No one know exactly when this happened, but recently hackers managed to get part of LinkedIn hashed password database, containing 6.3-6.5 million individual passwords.
On Wednesday, Sophos, a British Internet security company, announced that they found a large file (dump) on a Russian hacker forum that claimed to contain the hashed passwords from LinkedIn. Looking into the dump, several engineers at Sophos found their own LinkedIn passwords, confirming the claim.
Later that day, an executive at LinkedIn issued a carefully worded blog post supporting Sophos' claim. LinkedIn is currently working on notifying everyone with a compromised account and disabling all compromised passwords.
The company is also updating their security. The stolen information only uses basic hashing algorithms, making it easier for the hackers (and anyone with access to the forums) to decode the passwords.
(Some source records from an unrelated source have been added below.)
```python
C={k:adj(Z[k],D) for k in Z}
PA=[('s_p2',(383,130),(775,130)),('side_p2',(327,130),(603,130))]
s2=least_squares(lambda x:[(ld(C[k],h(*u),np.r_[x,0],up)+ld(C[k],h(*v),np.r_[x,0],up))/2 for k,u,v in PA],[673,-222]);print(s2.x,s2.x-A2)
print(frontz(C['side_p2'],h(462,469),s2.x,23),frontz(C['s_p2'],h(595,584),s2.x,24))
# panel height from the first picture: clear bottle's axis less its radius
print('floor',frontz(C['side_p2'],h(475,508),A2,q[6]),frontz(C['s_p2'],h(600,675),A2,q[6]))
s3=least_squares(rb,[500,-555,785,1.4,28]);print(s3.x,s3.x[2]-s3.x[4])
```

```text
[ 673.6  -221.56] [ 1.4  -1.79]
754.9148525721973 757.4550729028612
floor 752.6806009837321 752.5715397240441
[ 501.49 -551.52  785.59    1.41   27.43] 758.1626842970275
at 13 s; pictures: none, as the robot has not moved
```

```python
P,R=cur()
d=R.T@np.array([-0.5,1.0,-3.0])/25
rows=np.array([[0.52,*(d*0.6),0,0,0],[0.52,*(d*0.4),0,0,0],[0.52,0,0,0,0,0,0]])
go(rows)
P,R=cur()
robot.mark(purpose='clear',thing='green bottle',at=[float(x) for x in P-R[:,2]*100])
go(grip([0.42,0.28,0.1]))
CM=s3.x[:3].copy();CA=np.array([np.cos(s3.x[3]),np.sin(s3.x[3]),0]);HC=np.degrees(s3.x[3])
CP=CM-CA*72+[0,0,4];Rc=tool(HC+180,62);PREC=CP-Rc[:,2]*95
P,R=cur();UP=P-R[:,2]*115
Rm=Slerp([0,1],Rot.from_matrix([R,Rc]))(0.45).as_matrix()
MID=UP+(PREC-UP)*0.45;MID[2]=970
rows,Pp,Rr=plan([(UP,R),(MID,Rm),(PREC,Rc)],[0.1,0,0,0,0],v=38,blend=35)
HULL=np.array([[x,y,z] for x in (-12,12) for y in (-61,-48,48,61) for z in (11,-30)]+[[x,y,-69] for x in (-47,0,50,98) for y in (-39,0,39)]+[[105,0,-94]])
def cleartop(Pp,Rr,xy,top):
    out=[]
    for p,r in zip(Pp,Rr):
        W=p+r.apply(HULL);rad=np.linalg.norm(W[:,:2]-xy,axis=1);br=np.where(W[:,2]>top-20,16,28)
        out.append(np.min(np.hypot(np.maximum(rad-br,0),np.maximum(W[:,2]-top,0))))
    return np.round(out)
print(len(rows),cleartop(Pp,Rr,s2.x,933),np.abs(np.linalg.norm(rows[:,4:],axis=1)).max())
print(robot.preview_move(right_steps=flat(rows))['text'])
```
The enhanced security features include salting their password database to increase the complexity of the hashed passwords..
I know that several people in East Cobb use LinkedIn, and I strongly suggest that you change your LinkedIn password immediately.
To change your password:
- Mouse over your name in the top right corner of any LinkedIn webpage.
- Select "Settings" from the drop down menu.
- At this point, LinkedIn might ask you for your current email address and password. Enter the appropriate information and continue.
- Look at the left hand side of the screen. In the box with your LinkedIn pictures, you will see a field marked "Primary Email Address." Under that field you'll see "Password" with a link to the right labelled "change."